Even in the middle of a world tour with its punishing rehearsal and performance schedules, Frank always took time out to surprise me with dinner plans, unexpected excursions, or trips to our favorite stores. He claimed I had a “black belt” in shopping, but then who wouldn’t when repeatedly told, “Get what you want, baby—the sky’s the limit.” Even though I could buy myself whatever I wanted, he continued to shower me with gifts. Knowing how fond I am of jewelry, he’d pick me out something like a set of “poils” from Japan and present them to me, often in the most unlikely way.
One night we were preparing to go out for a gala dinner in Monte Carlo, and I was having my hair done in our suite. Not yet dressed, I was wearing a smock while a hairdresser tended to me at my dressing table.
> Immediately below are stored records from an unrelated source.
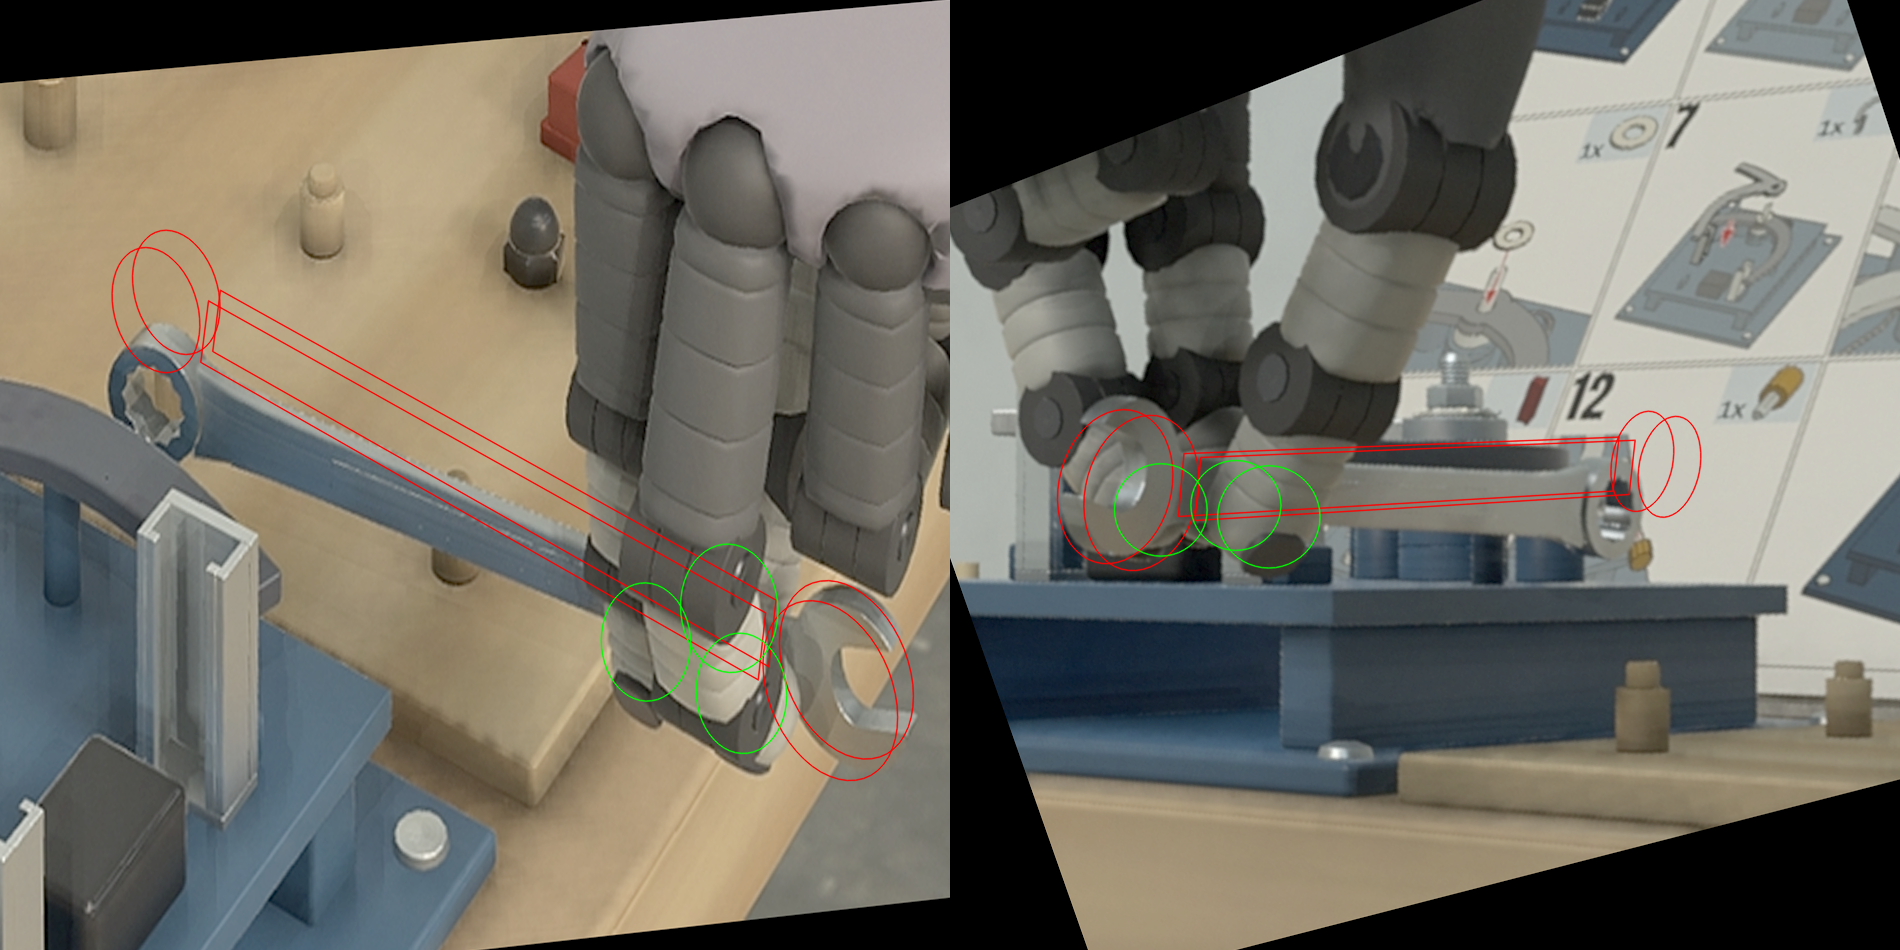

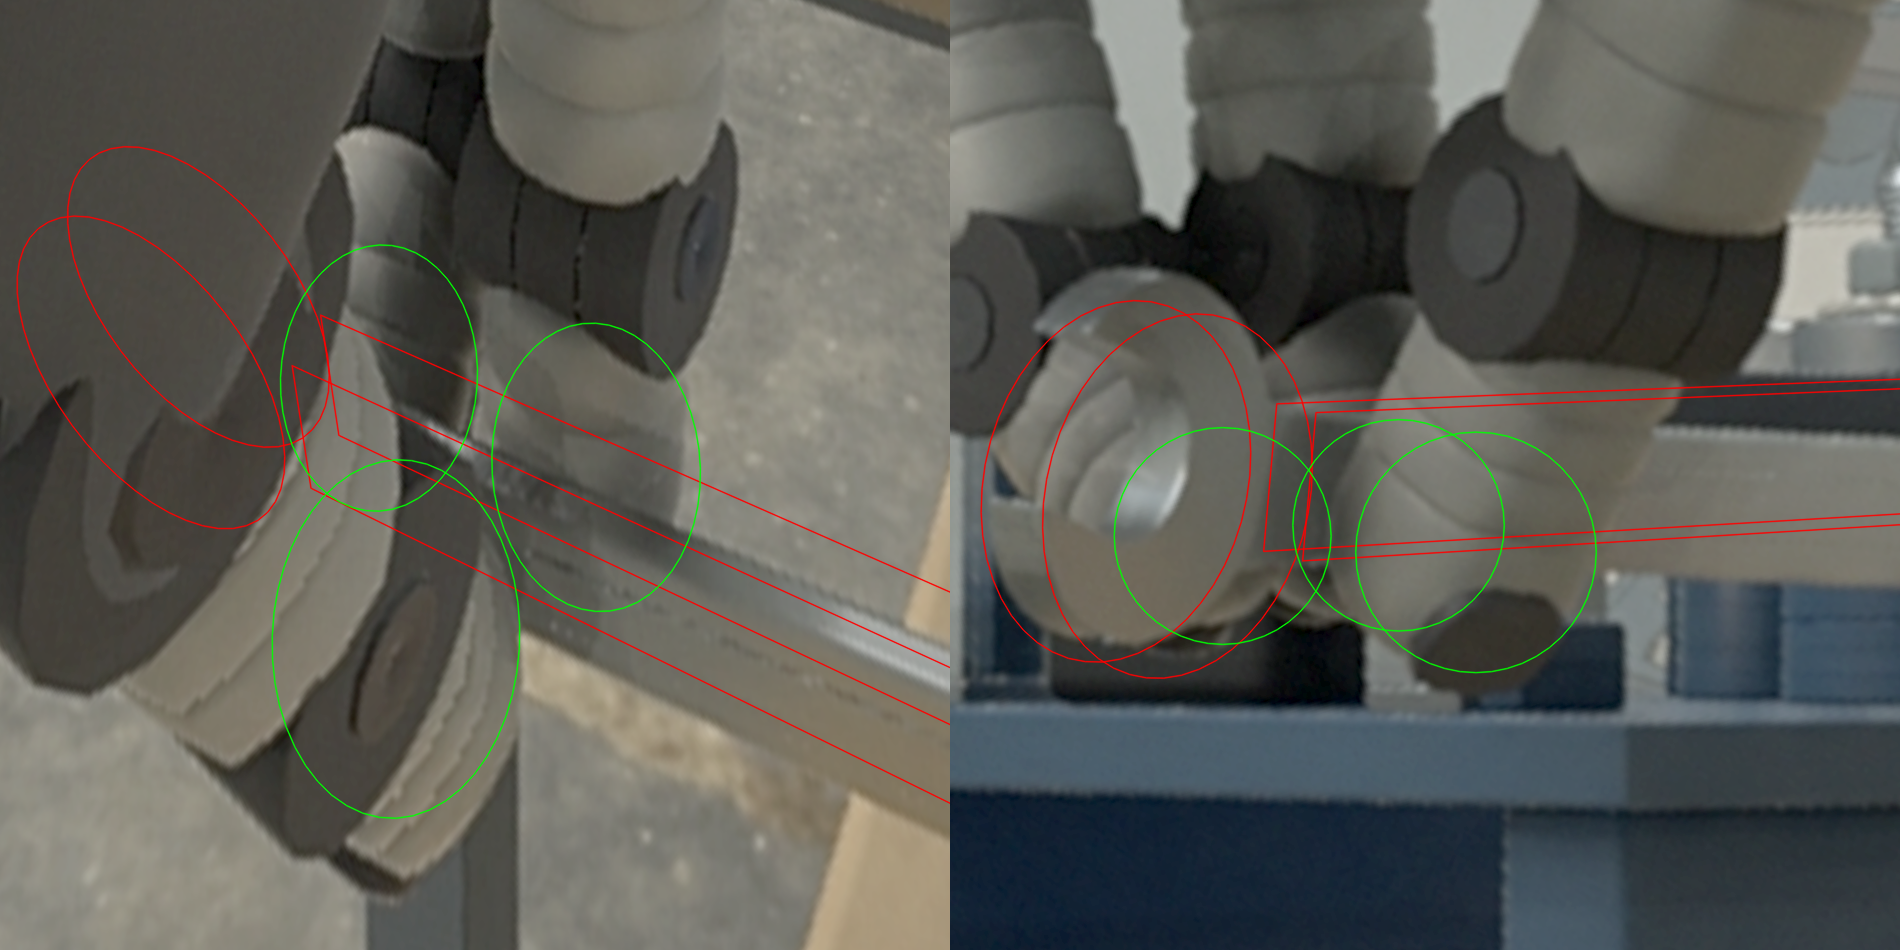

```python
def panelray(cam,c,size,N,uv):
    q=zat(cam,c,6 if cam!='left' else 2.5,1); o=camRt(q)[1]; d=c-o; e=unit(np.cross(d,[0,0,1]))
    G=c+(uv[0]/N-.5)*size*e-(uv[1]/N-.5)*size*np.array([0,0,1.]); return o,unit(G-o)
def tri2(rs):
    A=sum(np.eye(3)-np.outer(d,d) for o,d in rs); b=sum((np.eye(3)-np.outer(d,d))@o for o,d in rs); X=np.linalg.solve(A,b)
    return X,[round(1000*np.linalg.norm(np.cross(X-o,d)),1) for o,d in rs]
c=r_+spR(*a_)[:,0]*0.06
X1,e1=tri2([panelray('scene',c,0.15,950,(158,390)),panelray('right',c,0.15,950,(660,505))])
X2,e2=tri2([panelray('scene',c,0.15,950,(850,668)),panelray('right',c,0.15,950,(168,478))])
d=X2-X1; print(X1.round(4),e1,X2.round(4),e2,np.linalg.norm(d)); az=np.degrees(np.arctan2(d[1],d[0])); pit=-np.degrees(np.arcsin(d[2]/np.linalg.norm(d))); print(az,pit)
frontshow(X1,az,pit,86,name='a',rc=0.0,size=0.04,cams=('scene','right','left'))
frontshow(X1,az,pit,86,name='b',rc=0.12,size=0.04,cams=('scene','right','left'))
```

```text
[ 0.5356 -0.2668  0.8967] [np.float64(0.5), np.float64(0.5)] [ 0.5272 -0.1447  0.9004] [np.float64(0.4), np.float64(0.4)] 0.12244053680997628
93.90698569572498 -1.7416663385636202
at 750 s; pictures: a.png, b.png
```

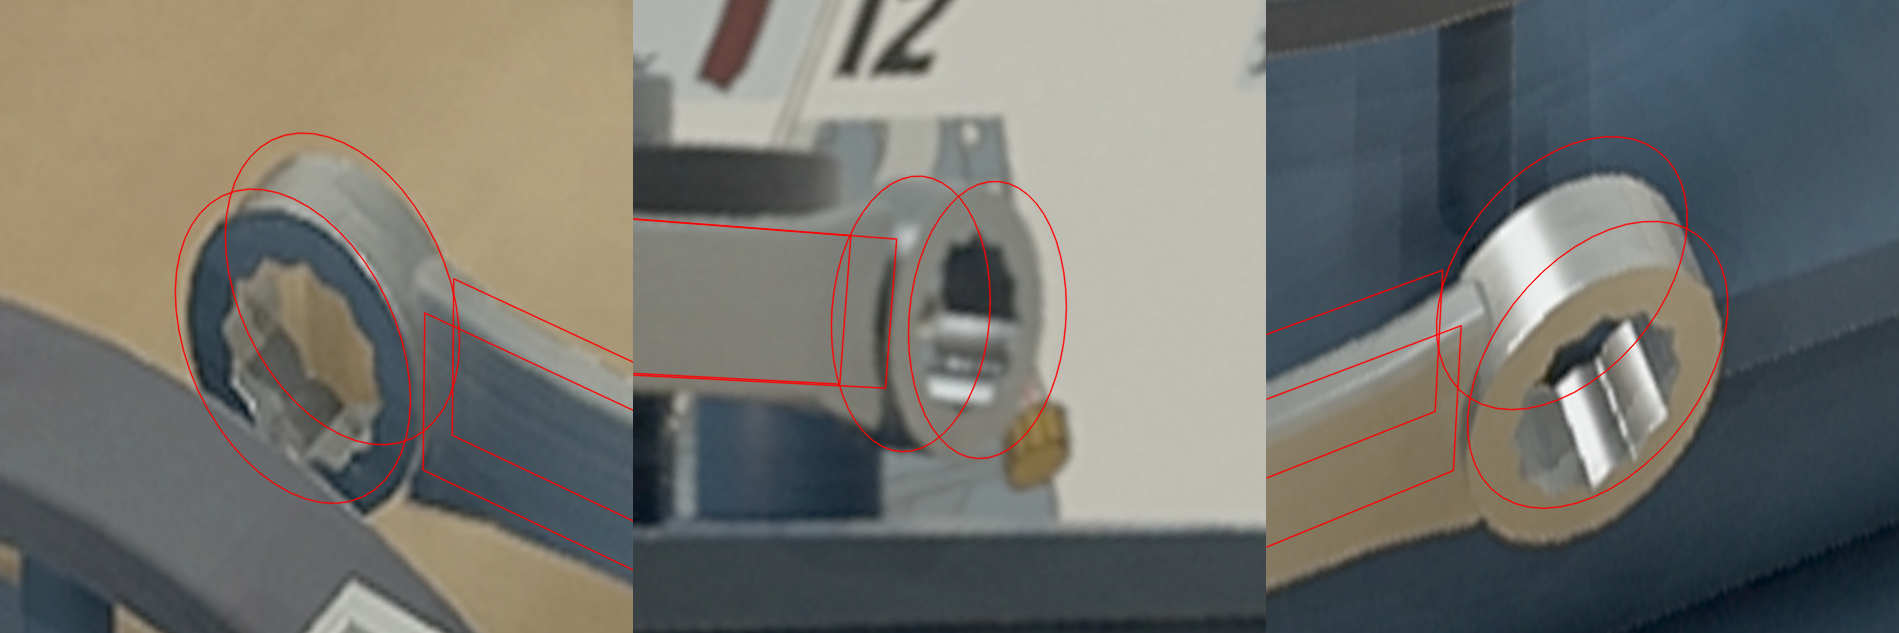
Frank strolled in wearing his tux and asked, “What are you wearing tonight, sweetheart?”
“That oyster silk gown you like,” I replied, smiling at his reflection in the glass.
“What jewelry?”
“Oh, I don’t know. I might wear my ruby and diamond choker, but I haven’t decided.”
He reached into the pocket of his dinner jacket and pulled out the most incredible necklace I had ever seen in my life. There was no velvet box, no fancy wrapping, just a necklace dripping with diamonds and emeralds, ending in a final drop of a rock the size of a quail’s egg. “Try this,” he said, casually slipping it into the pocket of my smock. “It was made for Madame Cartier.”
My hairdresser gasped.
Lifting it out and staring at it more closely, I held my breath. This was the Cartier Necklace, the talk of Monte Carlo. It had been the centerpiece of the Boutique Cartier window next door to the casino. Only the previous day I’d stopped and stared at it in awe with some of my girlfriends. Speechless, I draped it around my neck as Frank fixed the clasp. I could feel the weight of it on my skin, and the coolness of the stones. I’d always loved emeralds, and these were the finest I’d ever seen, not that I could see them very clearly because my eyes misted over with tears of gratitude and love.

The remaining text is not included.